Should Yahoo have moved more aggressively to diversify sooner? Yahoo's Mallett, a boyish-looking, fast-talking 36-year-old, says no. "We saw a third of the way through 2000 that the dot-com environment was changing, the advertising environment was changing, and we made the appropriate adjustments."

And - counterintuitive as it seems - Yahoo could benefit from the downturn. As smaller dot-coms close their doors, some advertisers are likely to turn to established sites like Yahoo. "We think we are in a position now to take even more share out," says Mallett.

But others aren't too sure. Bear Stearns analyst Jeffrey Fieler, for instance, faults the company for failing to act quickly when advertising revenue started to dive. "In retrospect, you could be critical of them not doing that," Fieler said. "But in early 2000, people were throwing money at the company. It's hard to be disciplined in that environment."

It's uncanny how bad news helps focus a company. "It's been on the radar for years, the fact that the advertising model can't be relied on," says a former Yahoo software developer who recently left the company after four years in its search division. But finding new revenue hadn't been an urgent matter within Yahoo, he said. Only a few months ago top executives had downplayed the importance of diversity. Following Yahoo's gloomy financial forecast in January, however, executives seem to be changing their view, albeit slightly.

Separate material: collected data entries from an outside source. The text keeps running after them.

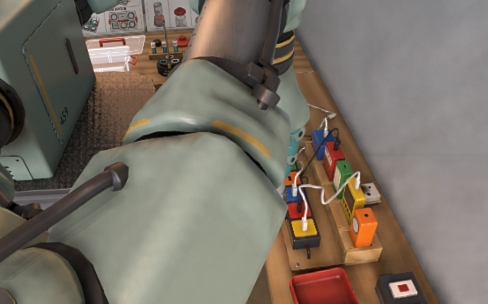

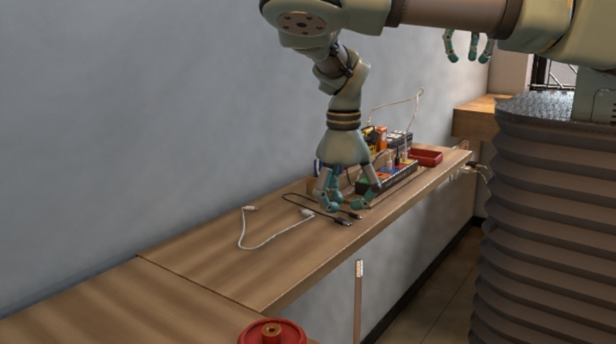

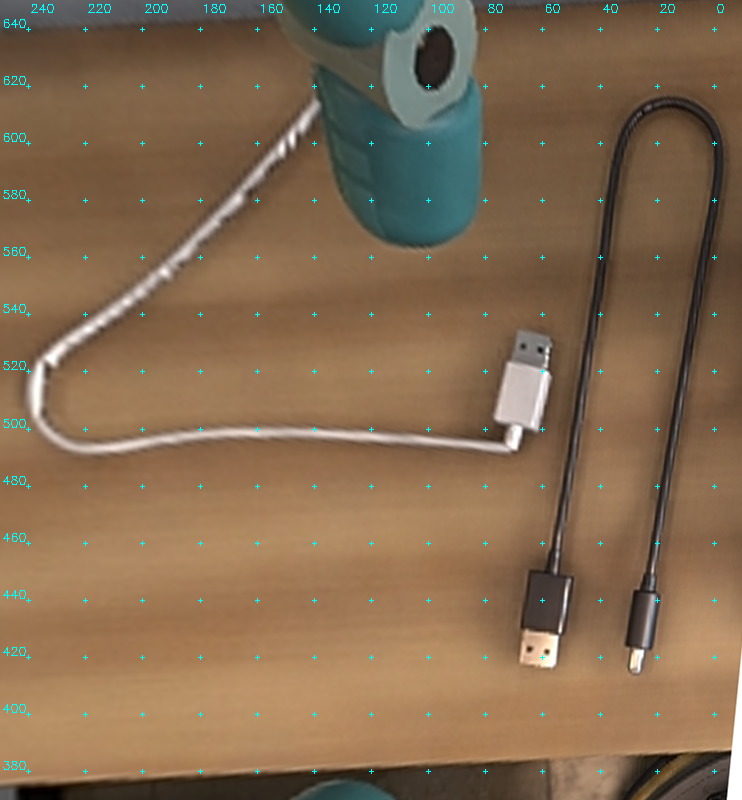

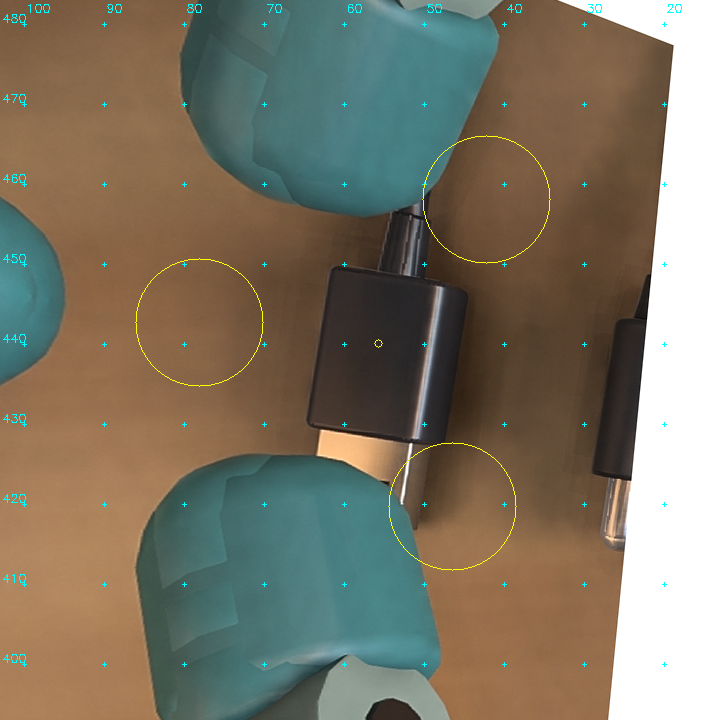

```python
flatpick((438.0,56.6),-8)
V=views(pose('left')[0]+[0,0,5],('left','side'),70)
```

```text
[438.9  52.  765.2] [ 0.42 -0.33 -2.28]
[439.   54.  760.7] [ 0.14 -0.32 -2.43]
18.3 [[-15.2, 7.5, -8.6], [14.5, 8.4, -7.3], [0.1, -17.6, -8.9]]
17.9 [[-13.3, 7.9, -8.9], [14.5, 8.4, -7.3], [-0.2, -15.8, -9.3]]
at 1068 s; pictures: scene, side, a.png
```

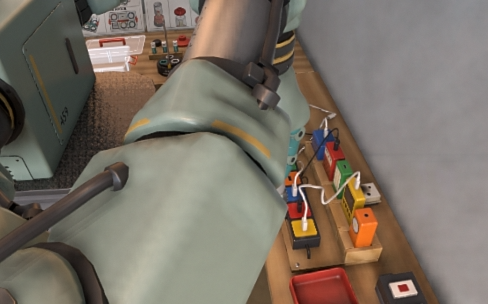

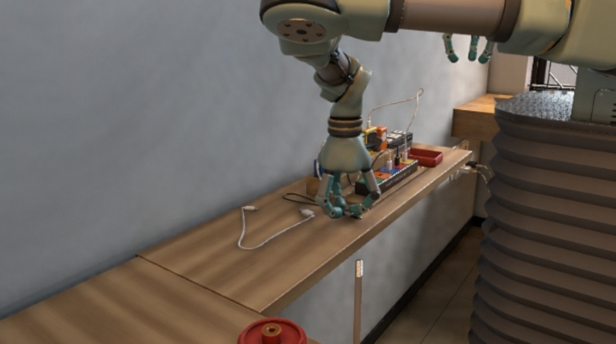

"Were going to diversify our revenue mix by growing our commerce and enterprise business by adding more channel partners and more service offerings," says CEO Tim Koogle.

Indeed, one reason the company expects to be far less profitable this year is that it will spend roughly $100 million on new business initiatives in 2001, meaning that two-thirds of Yahoo's new expenditures in 2001 will go to these efforts. Yahoo, says Baker of Salomon Smith Barney, is finally "putting their money where their mouth is."









Correction:
A previous version of this story misstated the amount of transaction fees Yahoo made during the first three quarters of 2000. Yahoo didn't reveal that figure, but said it enabled $3 billion in transactions made by its members during that time.